The giant bellows while trying to pry her knees apart. Halver feels a twinge of satisfaction, as if he were very hungry and swallowed his first bite of lunch. Tiny blurry text appears in the bottom left corner of his vision. As he moves his eyes toward the text it enlarges and comes into focus.
Mana: 1
Having mana to work with, Halver wonders if he can help. The goddess gave him magical affinities, but no spells. The only way he knows how to spend mana is using ephemera, the instrument-less musical mastery he chose. A song of calm, he thinks, maybe I can do that with one mana. He opens his mouth imagining singing a song, but instead pushes the mana from within himself, willing the air to vibrate. It’s a simple song, long wordless notes urging serenity to everyone who can hear it. The rasping breaths from the frogfolk heap ease, the clerk peaks out from behind his desk, and Mila, several moments too late, motions elaborately with both hands before saying, “Calm,” with serene confidence. The giant, freshly disentangled, loses her rage, flopping her legs off the front of the dais while propping herself up with her arms behind her.

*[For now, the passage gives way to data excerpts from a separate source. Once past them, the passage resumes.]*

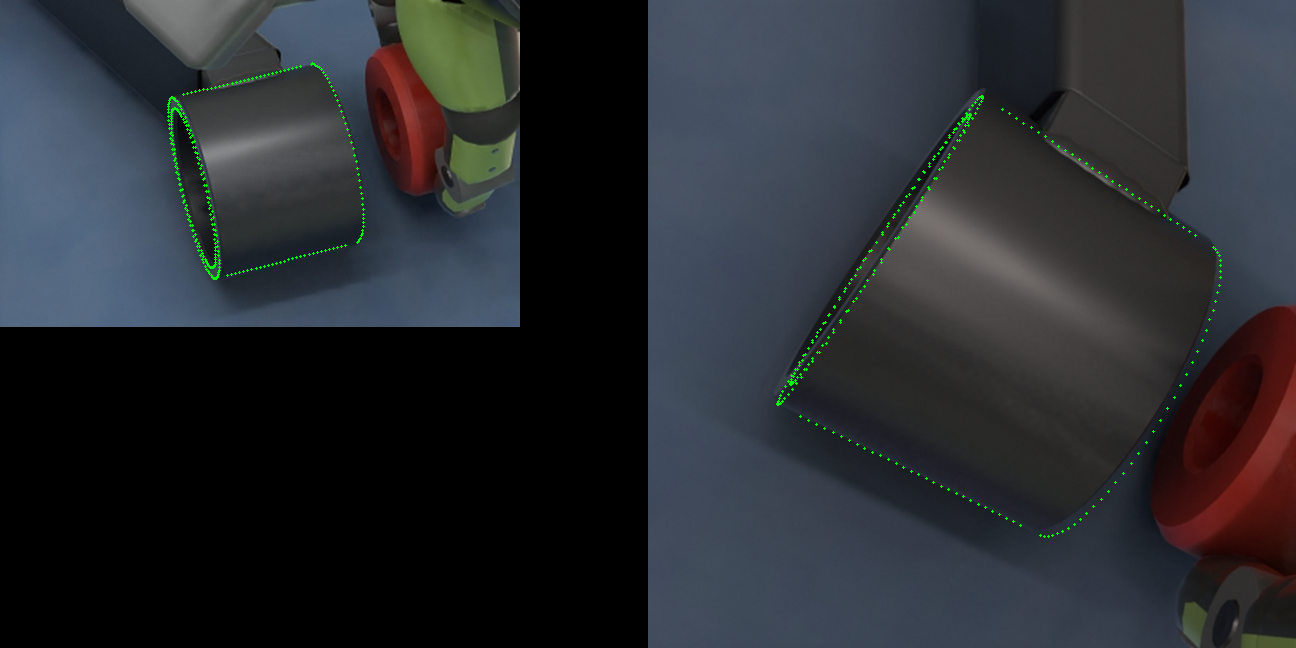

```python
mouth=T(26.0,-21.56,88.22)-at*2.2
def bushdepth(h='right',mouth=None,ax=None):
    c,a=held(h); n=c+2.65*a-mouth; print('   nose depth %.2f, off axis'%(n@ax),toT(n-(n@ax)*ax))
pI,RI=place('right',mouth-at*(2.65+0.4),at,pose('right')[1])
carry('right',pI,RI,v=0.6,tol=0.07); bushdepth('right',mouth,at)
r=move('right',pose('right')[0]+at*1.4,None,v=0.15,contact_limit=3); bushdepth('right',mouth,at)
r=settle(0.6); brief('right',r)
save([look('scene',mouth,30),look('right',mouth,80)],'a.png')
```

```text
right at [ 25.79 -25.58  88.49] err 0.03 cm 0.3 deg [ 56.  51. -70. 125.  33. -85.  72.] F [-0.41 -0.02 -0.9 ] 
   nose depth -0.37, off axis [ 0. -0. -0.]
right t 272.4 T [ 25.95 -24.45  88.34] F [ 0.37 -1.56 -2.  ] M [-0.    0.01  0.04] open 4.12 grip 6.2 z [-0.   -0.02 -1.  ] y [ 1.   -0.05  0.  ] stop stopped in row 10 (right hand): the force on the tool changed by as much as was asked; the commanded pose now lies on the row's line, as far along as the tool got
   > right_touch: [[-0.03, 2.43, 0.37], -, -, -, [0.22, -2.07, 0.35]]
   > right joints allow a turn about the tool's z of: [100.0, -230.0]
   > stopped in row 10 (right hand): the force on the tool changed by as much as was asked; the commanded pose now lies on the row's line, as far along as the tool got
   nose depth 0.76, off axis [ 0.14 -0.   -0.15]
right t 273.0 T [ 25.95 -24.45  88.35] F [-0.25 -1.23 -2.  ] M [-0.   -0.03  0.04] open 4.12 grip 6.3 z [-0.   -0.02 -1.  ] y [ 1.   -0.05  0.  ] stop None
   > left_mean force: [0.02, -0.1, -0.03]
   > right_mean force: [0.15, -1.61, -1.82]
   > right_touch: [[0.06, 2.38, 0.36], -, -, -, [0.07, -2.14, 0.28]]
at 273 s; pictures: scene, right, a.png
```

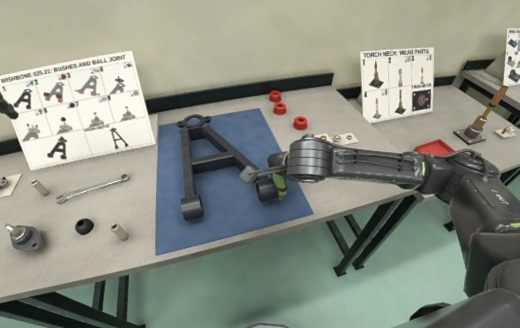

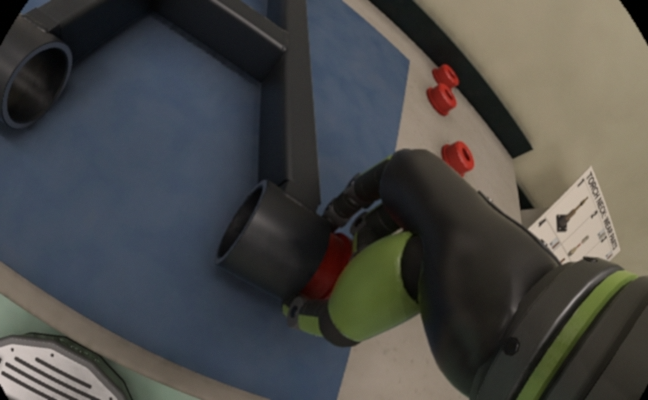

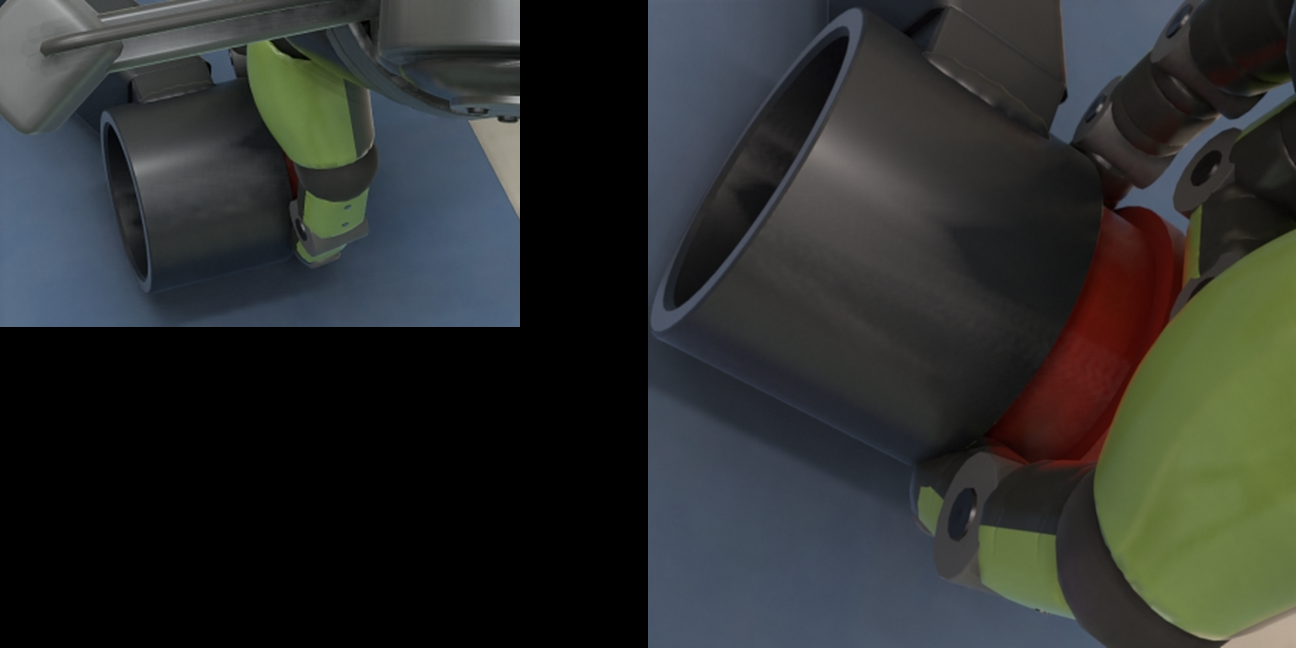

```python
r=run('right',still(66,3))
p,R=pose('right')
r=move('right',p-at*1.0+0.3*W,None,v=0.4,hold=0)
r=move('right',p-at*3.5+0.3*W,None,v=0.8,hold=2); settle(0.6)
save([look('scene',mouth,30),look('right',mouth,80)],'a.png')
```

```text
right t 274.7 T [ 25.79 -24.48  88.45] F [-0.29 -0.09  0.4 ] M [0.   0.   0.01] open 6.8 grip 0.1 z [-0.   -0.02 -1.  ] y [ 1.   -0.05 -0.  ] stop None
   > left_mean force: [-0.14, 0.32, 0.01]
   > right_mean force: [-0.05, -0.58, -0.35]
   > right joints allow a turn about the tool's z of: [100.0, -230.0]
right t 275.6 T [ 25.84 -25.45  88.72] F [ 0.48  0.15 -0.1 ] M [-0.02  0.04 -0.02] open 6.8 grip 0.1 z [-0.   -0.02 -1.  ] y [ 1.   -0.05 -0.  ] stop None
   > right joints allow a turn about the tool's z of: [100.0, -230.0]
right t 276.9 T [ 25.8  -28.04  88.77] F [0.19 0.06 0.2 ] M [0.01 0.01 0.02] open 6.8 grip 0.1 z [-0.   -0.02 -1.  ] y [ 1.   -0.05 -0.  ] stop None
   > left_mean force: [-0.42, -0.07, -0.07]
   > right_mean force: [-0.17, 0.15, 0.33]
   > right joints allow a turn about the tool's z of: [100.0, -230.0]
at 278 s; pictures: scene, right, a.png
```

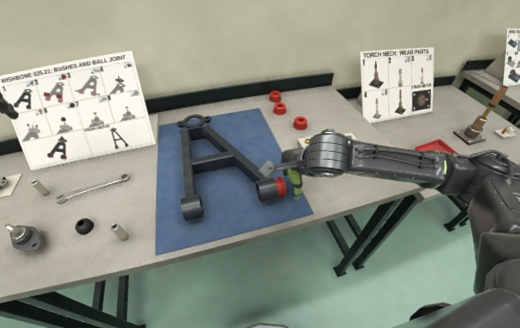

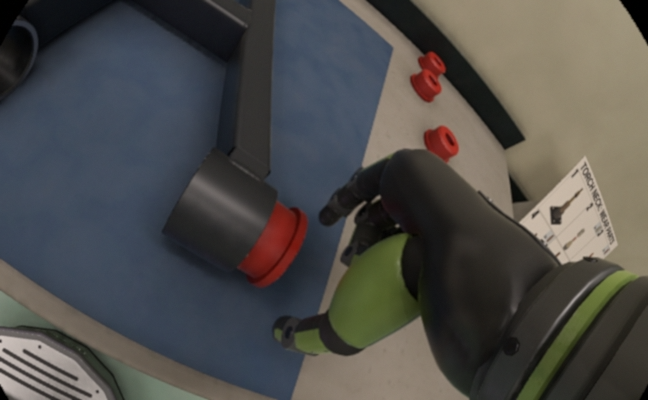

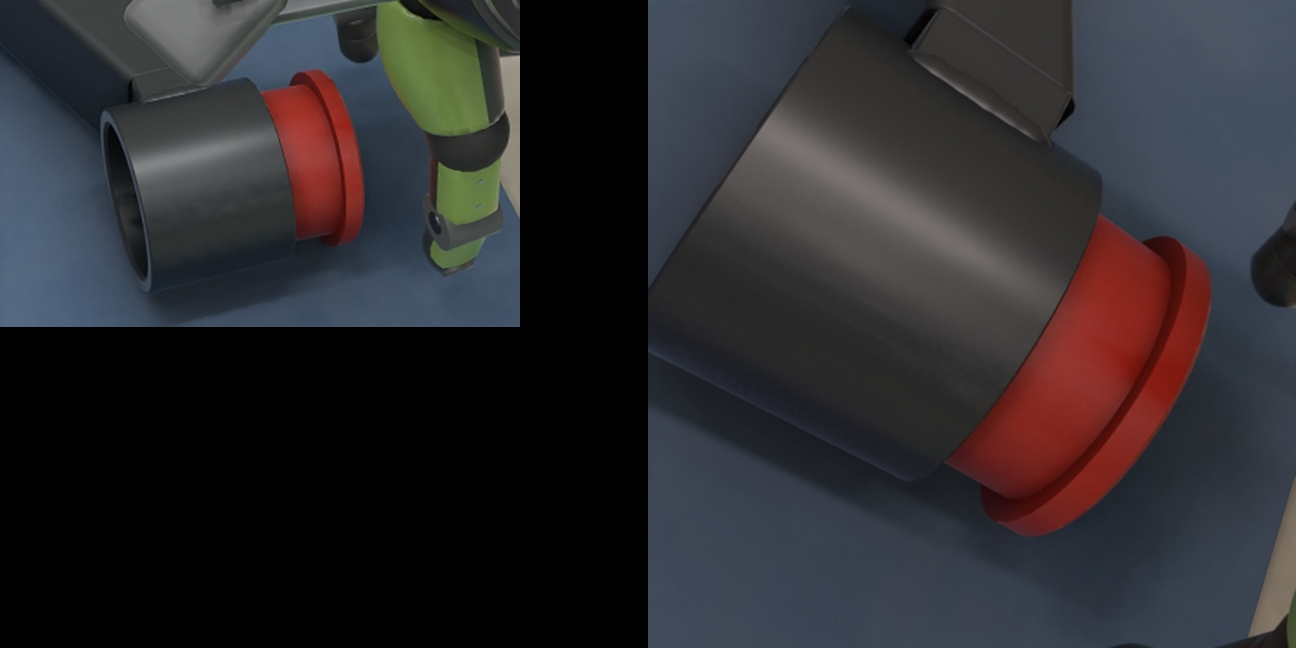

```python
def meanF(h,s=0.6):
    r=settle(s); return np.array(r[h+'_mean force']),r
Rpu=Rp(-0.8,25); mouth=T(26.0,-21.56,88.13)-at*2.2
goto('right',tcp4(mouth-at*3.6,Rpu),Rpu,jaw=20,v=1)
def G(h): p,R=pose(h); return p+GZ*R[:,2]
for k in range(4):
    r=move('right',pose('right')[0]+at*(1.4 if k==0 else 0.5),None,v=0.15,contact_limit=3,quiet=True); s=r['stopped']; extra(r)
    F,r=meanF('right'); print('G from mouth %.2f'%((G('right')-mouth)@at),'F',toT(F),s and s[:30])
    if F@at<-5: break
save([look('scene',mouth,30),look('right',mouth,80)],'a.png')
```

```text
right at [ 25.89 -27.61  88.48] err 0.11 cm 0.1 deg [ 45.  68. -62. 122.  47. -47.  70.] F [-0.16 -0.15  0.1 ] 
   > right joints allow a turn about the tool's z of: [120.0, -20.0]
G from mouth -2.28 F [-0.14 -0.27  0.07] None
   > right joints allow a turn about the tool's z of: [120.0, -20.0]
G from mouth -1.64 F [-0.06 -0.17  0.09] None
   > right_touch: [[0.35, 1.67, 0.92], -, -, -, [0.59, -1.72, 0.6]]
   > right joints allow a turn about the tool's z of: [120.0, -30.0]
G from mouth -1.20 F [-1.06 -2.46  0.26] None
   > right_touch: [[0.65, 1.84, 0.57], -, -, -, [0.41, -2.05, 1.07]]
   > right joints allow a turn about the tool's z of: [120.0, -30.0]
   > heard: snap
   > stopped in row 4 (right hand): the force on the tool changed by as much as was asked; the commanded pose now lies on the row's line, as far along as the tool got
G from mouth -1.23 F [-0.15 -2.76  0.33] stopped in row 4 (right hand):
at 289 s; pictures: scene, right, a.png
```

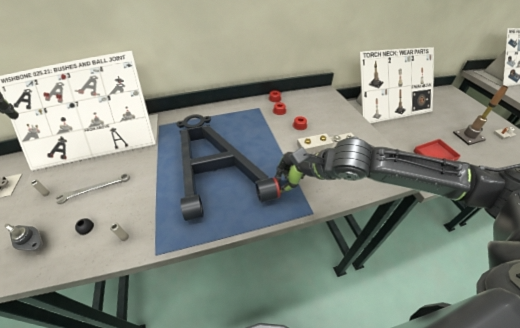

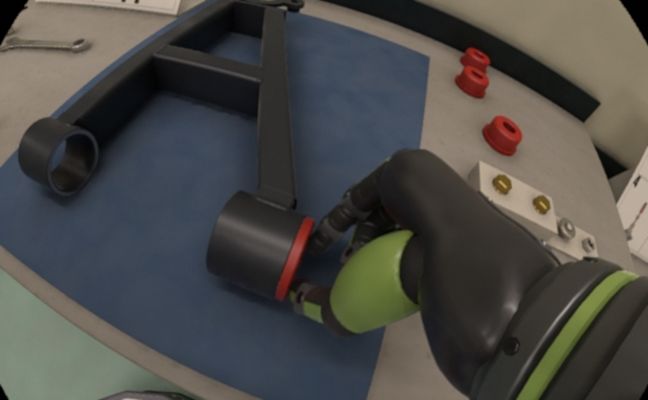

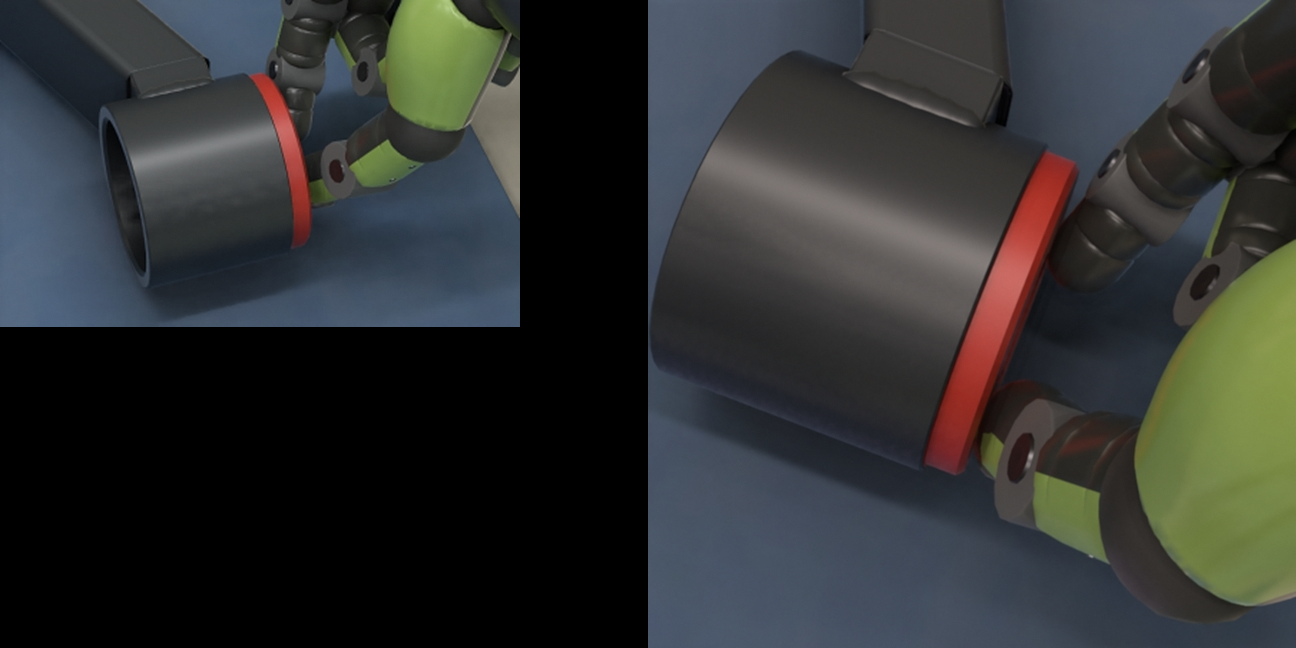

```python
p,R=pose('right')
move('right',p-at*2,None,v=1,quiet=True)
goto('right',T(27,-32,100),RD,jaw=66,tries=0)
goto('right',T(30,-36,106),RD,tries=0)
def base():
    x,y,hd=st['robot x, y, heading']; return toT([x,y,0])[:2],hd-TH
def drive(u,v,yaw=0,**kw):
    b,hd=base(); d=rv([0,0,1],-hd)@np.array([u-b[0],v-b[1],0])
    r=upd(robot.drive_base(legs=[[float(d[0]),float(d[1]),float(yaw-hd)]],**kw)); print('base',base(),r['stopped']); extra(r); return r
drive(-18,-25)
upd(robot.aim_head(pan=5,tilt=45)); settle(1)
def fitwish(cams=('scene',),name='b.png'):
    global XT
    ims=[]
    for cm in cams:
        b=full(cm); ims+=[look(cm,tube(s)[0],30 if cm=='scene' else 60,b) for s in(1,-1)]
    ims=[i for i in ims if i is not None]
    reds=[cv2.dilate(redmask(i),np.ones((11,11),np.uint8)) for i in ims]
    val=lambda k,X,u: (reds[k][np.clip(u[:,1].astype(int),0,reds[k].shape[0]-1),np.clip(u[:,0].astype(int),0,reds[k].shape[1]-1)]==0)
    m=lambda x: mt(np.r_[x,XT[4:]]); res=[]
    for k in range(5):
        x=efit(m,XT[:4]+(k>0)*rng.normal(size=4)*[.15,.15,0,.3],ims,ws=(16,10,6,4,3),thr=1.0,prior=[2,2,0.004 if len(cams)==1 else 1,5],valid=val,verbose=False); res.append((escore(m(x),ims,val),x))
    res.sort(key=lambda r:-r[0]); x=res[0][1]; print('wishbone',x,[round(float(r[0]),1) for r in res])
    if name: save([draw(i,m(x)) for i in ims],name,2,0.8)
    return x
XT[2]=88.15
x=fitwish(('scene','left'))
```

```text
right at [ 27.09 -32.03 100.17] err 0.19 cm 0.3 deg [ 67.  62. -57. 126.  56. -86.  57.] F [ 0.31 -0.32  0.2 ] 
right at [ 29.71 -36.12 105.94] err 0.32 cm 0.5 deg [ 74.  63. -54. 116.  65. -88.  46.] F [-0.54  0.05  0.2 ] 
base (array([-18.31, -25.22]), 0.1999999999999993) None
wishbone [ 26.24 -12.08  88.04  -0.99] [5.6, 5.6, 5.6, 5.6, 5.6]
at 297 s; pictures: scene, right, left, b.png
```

Mila moves to Halver, speaking loudly enough for everyone to hear, “Nice try, but you’re not going to get very far without mana.” She gets closer to whisper, “Meet me at the Crushed Spirit after dark,” and winks suggestively. Then, aloud again, “Off you go, the line on the right.”
Halver opens his mouth to protest it was more than a “nice try,” when it occurs to him that the special attribute he got from the goddess might be a little more than special. He nods and heads out through the door.